In this context, Evo Morales
expresses the sentiments of these "indian mestizos", who continue
to be discriminated against and excluded from "legitimate"
spaces of social life, and segregated into the periphery of the cities
or the slopes of the hills, considered to be "dangerous neighbourhoods".
Nevertheless, one should not lose sight of the fact that this indigenous
mestizaje, far from promoting a "return to ancestral times",
is inserted into the processes of modernisation, urbanisation, social
differentiation, capital accumulation (fundamentally mercantile) and
cultural hybridisation: today the majority of Bolivians (60%) live in
the cities, despite the fact that they have not completely broken with
rural life (many maintain their land), nor Aymara or Quechua culture.

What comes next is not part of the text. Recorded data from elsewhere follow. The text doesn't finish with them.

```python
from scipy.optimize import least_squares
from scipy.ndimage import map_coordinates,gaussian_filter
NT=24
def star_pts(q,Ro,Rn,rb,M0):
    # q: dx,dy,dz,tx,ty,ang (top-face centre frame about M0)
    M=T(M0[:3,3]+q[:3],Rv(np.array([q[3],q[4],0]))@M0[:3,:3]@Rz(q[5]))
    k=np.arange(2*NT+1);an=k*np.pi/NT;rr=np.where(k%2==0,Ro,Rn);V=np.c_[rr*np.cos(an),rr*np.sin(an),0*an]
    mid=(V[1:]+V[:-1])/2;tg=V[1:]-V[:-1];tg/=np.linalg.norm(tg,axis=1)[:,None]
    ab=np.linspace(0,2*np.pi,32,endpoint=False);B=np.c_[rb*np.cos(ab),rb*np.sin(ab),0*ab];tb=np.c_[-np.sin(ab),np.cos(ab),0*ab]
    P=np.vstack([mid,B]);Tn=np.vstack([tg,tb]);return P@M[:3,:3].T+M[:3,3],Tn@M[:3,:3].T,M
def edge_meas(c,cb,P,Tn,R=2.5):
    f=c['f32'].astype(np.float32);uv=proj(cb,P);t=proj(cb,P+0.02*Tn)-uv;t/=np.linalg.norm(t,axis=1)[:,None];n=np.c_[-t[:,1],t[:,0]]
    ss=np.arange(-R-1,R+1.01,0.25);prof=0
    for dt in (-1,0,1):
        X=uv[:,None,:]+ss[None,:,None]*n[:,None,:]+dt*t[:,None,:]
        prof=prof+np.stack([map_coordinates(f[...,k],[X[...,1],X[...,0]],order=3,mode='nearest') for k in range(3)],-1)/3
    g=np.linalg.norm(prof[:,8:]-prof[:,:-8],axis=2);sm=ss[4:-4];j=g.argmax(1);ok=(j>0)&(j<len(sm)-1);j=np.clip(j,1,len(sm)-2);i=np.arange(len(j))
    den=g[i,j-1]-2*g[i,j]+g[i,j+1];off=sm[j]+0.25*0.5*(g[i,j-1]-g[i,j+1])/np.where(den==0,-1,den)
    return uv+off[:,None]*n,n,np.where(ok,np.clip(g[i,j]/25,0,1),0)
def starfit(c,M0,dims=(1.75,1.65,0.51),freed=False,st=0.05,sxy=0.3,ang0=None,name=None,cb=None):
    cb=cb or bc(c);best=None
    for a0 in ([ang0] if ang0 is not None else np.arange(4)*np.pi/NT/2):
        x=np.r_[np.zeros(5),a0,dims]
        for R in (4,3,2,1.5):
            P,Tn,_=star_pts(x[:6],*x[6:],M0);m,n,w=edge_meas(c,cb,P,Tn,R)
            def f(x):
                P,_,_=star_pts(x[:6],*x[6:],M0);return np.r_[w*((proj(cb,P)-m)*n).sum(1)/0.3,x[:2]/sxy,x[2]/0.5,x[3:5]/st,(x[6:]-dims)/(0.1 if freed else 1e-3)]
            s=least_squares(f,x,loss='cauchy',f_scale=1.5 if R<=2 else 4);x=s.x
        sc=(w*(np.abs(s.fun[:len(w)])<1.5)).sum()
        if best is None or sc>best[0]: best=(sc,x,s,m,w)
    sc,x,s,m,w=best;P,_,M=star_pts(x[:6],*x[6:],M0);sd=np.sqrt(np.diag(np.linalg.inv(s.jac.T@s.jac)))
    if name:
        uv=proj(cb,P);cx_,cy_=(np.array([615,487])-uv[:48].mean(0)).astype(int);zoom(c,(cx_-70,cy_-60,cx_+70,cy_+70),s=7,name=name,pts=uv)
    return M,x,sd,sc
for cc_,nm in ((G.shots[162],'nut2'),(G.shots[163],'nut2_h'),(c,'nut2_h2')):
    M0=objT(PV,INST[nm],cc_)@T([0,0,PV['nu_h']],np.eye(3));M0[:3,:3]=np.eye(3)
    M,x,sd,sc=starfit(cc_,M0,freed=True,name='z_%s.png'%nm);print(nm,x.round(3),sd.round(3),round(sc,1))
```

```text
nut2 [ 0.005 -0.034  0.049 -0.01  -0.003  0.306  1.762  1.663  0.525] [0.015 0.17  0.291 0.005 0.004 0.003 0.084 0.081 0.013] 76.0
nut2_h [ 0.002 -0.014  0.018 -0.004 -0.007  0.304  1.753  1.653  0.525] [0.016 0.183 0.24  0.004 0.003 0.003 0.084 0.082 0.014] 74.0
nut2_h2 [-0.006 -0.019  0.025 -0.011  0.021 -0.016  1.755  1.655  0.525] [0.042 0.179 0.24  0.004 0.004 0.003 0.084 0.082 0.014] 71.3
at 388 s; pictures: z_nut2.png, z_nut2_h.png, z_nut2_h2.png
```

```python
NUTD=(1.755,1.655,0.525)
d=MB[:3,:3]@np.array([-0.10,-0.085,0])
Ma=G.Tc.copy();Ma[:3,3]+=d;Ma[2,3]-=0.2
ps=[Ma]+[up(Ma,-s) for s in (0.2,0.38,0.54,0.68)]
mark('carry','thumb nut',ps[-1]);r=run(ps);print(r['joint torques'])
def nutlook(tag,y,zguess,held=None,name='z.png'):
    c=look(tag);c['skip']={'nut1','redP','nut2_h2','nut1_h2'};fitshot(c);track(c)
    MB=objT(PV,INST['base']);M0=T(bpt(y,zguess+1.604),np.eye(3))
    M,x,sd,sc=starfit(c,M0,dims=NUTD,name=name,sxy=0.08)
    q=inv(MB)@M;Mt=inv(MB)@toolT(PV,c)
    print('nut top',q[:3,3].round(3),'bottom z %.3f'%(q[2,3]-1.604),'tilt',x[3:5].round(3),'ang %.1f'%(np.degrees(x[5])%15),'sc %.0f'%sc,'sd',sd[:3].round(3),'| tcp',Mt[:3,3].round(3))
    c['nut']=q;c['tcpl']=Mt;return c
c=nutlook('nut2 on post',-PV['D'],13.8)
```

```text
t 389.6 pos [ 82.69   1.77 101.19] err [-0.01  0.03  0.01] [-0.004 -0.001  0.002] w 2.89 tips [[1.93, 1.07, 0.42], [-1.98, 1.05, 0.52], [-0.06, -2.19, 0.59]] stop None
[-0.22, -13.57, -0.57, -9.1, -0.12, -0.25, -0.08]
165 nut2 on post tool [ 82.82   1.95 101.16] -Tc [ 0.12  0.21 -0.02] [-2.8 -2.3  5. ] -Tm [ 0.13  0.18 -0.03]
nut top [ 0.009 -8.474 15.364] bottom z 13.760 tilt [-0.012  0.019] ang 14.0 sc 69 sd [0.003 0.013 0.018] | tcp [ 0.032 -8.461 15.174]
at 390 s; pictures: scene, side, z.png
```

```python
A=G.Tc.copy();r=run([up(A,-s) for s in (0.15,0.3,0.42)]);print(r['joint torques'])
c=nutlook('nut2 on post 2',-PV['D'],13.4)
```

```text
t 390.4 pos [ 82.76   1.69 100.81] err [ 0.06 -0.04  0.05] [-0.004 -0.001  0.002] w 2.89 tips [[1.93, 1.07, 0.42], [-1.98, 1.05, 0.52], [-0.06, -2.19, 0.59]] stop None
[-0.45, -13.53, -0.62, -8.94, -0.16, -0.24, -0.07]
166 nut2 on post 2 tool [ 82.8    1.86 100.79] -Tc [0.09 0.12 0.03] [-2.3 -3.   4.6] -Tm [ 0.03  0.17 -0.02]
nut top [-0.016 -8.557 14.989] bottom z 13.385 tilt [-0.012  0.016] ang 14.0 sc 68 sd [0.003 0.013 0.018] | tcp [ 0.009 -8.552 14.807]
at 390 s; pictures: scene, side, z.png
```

The fact that Indigenous hip hop is expanding in El Alto, a city where
82% of the population self-identifies as indigenous, speaks volumes
of this complex articulation between the local and the global.
Despite the fact that in Bolivia "we are all mestizos", the
whiteness of skin colour, dress, economic and cultural practices and
the origins of one's surnames continue to constitute very real boundaries
in the construction of social imagery and mechanisms of domination,
today eroded – but not eliminated – by this indigenous political
eruption and the arrival to power of MAS. All this poses a number of
questions. Amongst them: How much does the proposal of indigenous autonomies
take into consideration these diffuse boundaries between indigenous
and mestizo? Is the proposal for autonomy – generally a demand
raised by minorities, but in this case, by an indigenous majority –
correct? Is there a need to make indigenous peoples autonomous or to
indianise the state?
The Chapare, where Evo Morales
migrated to with his family and began his trade union and political
career, is one expressions of this cultural indigenous mestizaje. We
can add to this the political mestizaje between campesino unions –
consolidated in the '50s in the image of, and similar to, workers' unions
– and communitarian traditions. The current president was formed
politically in the coca grower unions and his indigenist revendication
appears more like Nelson Mandela's denouncement of apartheid –
a demand of inclusion, recognition and possibilities to access power
by a national majority segregated for ethnic reasons – that the
revendication of a return to the ayllu.
On the other hand, the ethno-cultural reaffirmation that Evo Morales
has promoted, traverses through the union culture's own pragmatism and
an energetic anti-imperialist position, whose material base was the
struggle between campesinos and the police forces and military who attempted
to eradicate the coca leaf with US support. To capture this double ideological
dimension – articulation of the national-popular with the ethno-cultural,
and with ruptures and continuities with the past – is the reason
why we talk about MAS as a new "indigenous nationalism", removed
from the "communitarianist" romanticism of the NGOs and the
illusory "mestizaje" of the illustrated middle classes.